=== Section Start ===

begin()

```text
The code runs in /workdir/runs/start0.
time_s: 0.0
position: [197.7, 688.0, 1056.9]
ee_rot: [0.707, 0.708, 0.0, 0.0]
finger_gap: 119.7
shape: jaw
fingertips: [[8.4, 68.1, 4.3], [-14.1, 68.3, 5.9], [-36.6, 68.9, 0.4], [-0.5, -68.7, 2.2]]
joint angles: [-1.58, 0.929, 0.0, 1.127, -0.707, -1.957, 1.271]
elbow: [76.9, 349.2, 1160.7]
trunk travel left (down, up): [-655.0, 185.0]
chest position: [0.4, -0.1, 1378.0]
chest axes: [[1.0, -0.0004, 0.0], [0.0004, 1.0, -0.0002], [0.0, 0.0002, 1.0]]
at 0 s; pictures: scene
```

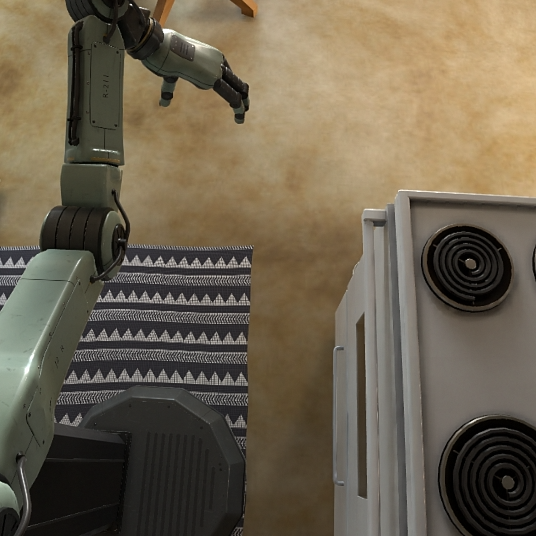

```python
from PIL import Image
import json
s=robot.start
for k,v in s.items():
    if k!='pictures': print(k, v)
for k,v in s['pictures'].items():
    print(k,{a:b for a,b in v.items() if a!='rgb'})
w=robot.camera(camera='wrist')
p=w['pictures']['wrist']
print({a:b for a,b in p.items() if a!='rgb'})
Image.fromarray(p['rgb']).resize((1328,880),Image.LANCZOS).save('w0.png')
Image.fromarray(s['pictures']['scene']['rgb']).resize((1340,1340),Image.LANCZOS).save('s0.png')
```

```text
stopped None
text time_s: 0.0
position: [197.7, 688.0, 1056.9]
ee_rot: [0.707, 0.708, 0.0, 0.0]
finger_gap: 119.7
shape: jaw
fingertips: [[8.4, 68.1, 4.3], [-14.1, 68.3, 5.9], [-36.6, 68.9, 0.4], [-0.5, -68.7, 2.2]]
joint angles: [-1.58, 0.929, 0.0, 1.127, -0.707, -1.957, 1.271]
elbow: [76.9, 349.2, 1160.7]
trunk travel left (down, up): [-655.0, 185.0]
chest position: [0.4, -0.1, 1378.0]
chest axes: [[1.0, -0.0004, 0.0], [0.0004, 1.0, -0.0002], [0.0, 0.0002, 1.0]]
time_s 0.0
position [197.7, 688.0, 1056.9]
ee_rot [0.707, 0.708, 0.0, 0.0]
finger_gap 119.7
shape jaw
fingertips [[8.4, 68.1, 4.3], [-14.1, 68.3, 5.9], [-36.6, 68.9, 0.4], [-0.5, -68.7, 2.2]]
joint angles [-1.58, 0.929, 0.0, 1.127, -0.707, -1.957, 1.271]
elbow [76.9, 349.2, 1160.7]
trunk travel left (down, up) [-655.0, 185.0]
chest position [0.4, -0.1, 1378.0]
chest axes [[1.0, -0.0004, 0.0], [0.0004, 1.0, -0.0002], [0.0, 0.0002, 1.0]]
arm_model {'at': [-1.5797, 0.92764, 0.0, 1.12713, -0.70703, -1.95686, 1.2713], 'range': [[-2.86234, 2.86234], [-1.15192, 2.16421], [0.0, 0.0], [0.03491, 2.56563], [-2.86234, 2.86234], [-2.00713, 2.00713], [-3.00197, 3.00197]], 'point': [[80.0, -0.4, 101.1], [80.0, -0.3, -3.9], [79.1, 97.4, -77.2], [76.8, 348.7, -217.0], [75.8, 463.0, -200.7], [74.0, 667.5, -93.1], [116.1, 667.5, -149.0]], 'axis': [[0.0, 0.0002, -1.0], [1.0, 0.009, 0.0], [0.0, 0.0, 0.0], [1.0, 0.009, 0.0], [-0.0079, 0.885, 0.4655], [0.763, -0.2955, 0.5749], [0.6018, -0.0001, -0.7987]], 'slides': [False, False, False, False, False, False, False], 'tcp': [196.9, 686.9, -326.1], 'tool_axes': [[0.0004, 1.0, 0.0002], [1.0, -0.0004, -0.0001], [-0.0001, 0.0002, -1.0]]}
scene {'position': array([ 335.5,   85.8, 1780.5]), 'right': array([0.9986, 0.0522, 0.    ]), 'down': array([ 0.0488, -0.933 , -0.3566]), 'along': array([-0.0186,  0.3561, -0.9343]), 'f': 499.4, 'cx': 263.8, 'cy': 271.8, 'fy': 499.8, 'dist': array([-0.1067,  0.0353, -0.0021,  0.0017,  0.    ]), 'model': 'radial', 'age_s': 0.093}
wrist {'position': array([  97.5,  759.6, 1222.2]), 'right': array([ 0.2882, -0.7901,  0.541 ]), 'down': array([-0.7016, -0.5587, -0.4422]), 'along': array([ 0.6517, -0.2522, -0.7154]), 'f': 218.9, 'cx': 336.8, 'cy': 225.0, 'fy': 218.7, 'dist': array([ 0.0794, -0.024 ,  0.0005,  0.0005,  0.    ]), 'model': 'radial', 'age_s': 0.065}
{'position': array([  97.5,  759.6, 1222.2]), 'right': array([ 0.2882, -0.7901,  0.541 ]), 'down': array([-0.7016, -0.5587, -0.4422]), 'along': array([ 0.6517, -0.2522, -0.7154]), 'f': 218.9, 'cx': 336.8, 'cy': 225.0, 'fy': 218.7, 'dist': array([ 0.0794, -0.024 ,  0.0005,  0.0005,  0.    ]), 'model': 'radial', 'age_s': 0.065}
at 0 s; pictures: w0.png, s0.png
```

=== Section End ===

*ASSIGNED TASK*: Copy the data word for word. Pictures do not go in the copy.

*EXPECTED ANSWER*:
begin()

```text
The code runs in /workdir/runs/start0.
time_s: 0.0
position: [197.7, 688.0, 1056.9]
ee_rot: [0.707, 0.708, 0.0, 0.0]
finger_gap: 119.7
shape: jaw
fingertips: [[8.4, 68.1, 4.3], [-14.1, 68.3, 5.9], [-36.6, 68.9, 0.4], [-0.5, -68.7, 2.2]]
joint angles: [-1.58, 0.929, 0.0, 1.127, -0.707, -1.957, 1.271]
elbow: [76.9, 349.2, 1160.7]
trunk travel left (down, up): [-655.0, 185.0]
chest position: [0.4, -0.1, 1378.0]
chest axes: [[1.0, -0.0004, 0.0], [0.0004, 1.0, -0.0002], [0.0, 0.0002, 1.0]]
at 0 s; pictures: scene
```


```python
from PIL import Image
import json
s=robot.start
for k,v in s.items():
    if k!='pictures': print(k, v)
for k,v in s['pictures'].items():
    print(k,{a:b for a,b in v.items() if a!='rgb'})
w=robot.camera(camera='wrist')
p=w['pictures']['wrist']
print({a:b for a,b in p.items() if a!='rgb'})
Image.fromarray(p['rgb']).resize((1328,880),Image.LANCZOS).save('w0.png')
Image.fromarray(s['pictures']['scene']['rgb']).resize((1340,1340),Image.LANCZOS).save('s0.png')
```

```text
stopped None
text time_s: 0.0
position: [197.7, 688.0, 1056.9]
ee_rot: [0.707, 0.708, 0.0, 0.0]
finger_gap: 119.7
shape: jaw
fingertips: [[8.4, 68.1, 4.3], [-14.1, 68.3, 5.9], [-36.6, 68.9, 0.4], [-0.5, -68.7, 2.2]]
joint angles: [-1.58, 0.929, 0.0, 1.127, -0.707, -1.957, 1.271]
elbow: [76.9, 349.2, 1160.7]
trunk travel left (down, up): [-655.0, 185.0]
chest position: [0.4, -0.1, 1378.0]
chest axes: [[1.0, -0.0004, 0.0], [0.0004, 1.0, -0.0002], [0.0, 0.0002, 1.0]]
time_s 0.0
position [197.7, 688.0, 1056.9]
ee_rot [0.707, 0.708, 0.0, 0.0]
finger_gap 119.7
shape jaw
fingertips [[8.4, 68.1, 4.3], [-14.1, 68.3, 5.9], [-36.6, 68.9, 0.4], [-0.5, -68.7, 2.2]]
joint angles [-1.58, 0.929, 0.0, 1.127, -0.707, -1.957, 1.271]
elbow [76.9, 349.2, 1160.7]
trunk travel left (down, up) [-655.0, 185.0]
chest position [0.4, -0.1, 1378.0]
chest axes [[1.0, -0.0004, 0.0], [0.0004, 1.0, -0.0002], [0.0, 0.0002, 1.0]]
arm_model {'at': [-1.5797, 0.92764, 0.0, 1.12713, -0.70703, -1.95686, 1.2713], 'range': [[-2.86234, 2.86234], [-1.15192, 2.16421], [0.0, 0.0], [0.03491, 2.56563], [-2.86234, 2.86234], [-2.00713, 2.00713], [-3.00197, 3.00197]], 'point': [[80.0, -0.4, 101.1], [80.0, -0.3, -3.9], [79.1, 97.4, -77.2], [76.8, 348.7, -217.0], [75.8, 463.0, -200.7], [74.0, 667.5, -93.1], [116.1, 667.5, -149.0]], 'axis': [[0.0, 0.0002, -1.0], [1.0, 0.009, 0.0], [0.0, 0.0, 0.0], [1.0, 0.009, 0.0], [-0.0079, 0.885, 0.4655], [0.763, -0.2955, 0.5749], [0.6018, -0.0001, -0.7987]], 'slides': [False, False, False, False, False, False, False], 'tcp': [196.9, 686.9, -326.1], 'tool_axes': [[0.0004, 1.0, 0.0002], [1.0, -0.0004, -0.0001], [-0.0001, 0.0002, -1.0]]}
scene {'position': array([ 335.5,   85.8, 1780.5]), 'right': array([0.9986, 0.0522, 0.    ]), 'down': array([ 0.0488, -0.933 , -0.3566]), 'along': array([-0.0186,  0.3561, -0.9343]), 'f': 499.4, 'cx': 263.8, 'cy': 271.8, 'fy': 499.8, 'dist': array([-0.1067,  0.0353, -0.0021,  0.0017,  0.    ]), 'model': 'radial', 'age_s': 0.093}
wrist {'position': array([  97.5,  759.6, 1222.2]), 'right': array([ 0.2882, -0.7901,  0.541 ]), 'down': array([-0.7016, -0.5587, -0.4422]), 'along': array([ 0.6517, -0.2522, -0.7154]), 'f': 218.9, 'cx': 336.8, 'cy': 225.0, 'fy': 218.7, 'dist': array([ 0.0794, -0.024 ,  0.0005,  0.0005,  0.    ]), 'model': 'radial', 'age_s': 0.065}
{'position': array([  97.5,  759.6, 1222.2]), 'right': array([ 0.2882, -0.7901,  0.541 ]), 'down': array([-0.7016, -0.5587, -0.4422]), 'along': array([ 0.6517, -0.2522, -0.7154]), 'f': 218.9, 'cx': 336.8, 'cy': 225.0, 'fy': 218.7, 'dist': array([ 0.0794, -0.024 ,  0.0005,  0.0005,  0.    ]), 'model': 'radial', 'age_s': 0.065}
at 0 s; pictures: w0.png, s0.png
```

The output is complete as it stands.